Friday, January 3, 2020

Holiday Auto-Post: A Show I'm Looking Forward to in 2020

Hey there!  Here's your last auto-post for the holiday season - I swear, I will try to blog more regularly in 2020.  I'm just sharing this review since another revival is coming up soon - I'm looking forward to it, because I feel as if Katrina Lenk can do no wrong, and well, it has a different director than the one mentioned below (you may laugh at some of my critiques, because I've made them many times since), but here are thoughts from the first time I saw Company...




1/10/2007:  Saw Company last night.  It’s actually my second trip to this production; I saw it with a co-worker before the holidays.  It’s my first full production of Company (I've seen the documentary on the recording of the original cast album many times), and I have to say I didn’t love it as much as I wanted to.

The first time I saw it, I was so caught up in the excitement of seeing the show for the first time and seeing my boyfriend front and center, I don’t think I was really seeing the show.  I was disappointed with the book scenes and I didn’t really connect at all.  I chalked it up to all the outside factors and figured I would like the show better the second time.  After all, the first time I saw Assassins, Sweeney Todd, and Pacific Overtures, I was disappointed.  On subsequent viewings, I could finally relax and just watch the show in front of me.  You know how it is when you build something up for so many years...

I did enjoy the show more last night.  I connected a couple of times and saw lots of stuff I missed the first time (it did help that our seats last night were way better than the seats I had before).  But I still didn’t love the production.  I don’t think all of the actors are up to the standard Raul sets (I realize that not many are), and some of the staging was just darned distracting.  Intellectually, I understand the reason for the parading around the stage of all those crazy married friends, but at times, I wanted everyone to STAND STILL AND SING!  This show has some of the most delicious lyrics ever, and watching the to-and-fro distracted me from the lyrics some of the time.  

photo credit: Sara Krulwich
The singing was all first-rate and the choral stuff was outstanding.  I think, like with the most recent production of Sweeney Todd, the arranger is the star.  Some of the flourishes of the different instruments during certain lyrics were genius.  And the distinction between Bobby, his married friends, and his outside girlfriends, was great.  Of course, Raul is beyond fabulous.  I couldn’t breathe during his final moments of ‘Being Alive.’   His ‘Marry Me a Little’ is pretty darned terrific, too.  I felt his conflict, way more than I felt anything else, even the loneliness and separateness I think we’re supposed to feel.  But other actors just seemed lacking to me.  

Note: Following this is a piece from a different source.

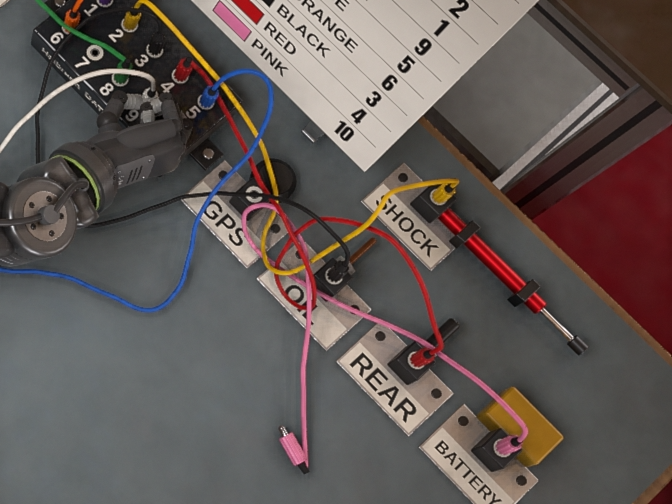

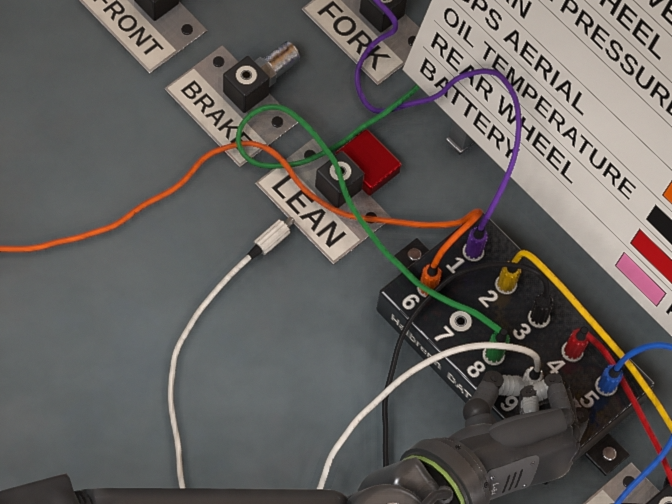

I wish I had loved it as much as many of my friends did.  Maybe I need to see it again?  God knows I wouldn’t mind hearing the singing again.  Were my expectations too high?  I just don’t know.  But, for me, even though I think I completely understand what was trying to be said with the actor/musician concept, it just didn’t work for me as well as it did in Sweeney Todd.  And I know it didn’t work for many people in Sweeney!  This is why I love theater!  It’s not math!  There can be different answers/opinions!  Two things can be true at the same time!  And, come to think of it, who exemplifies that best?  Mr. Stephen Sondheim, that's who!  Whee!  (forgive all the exclamation points, please.)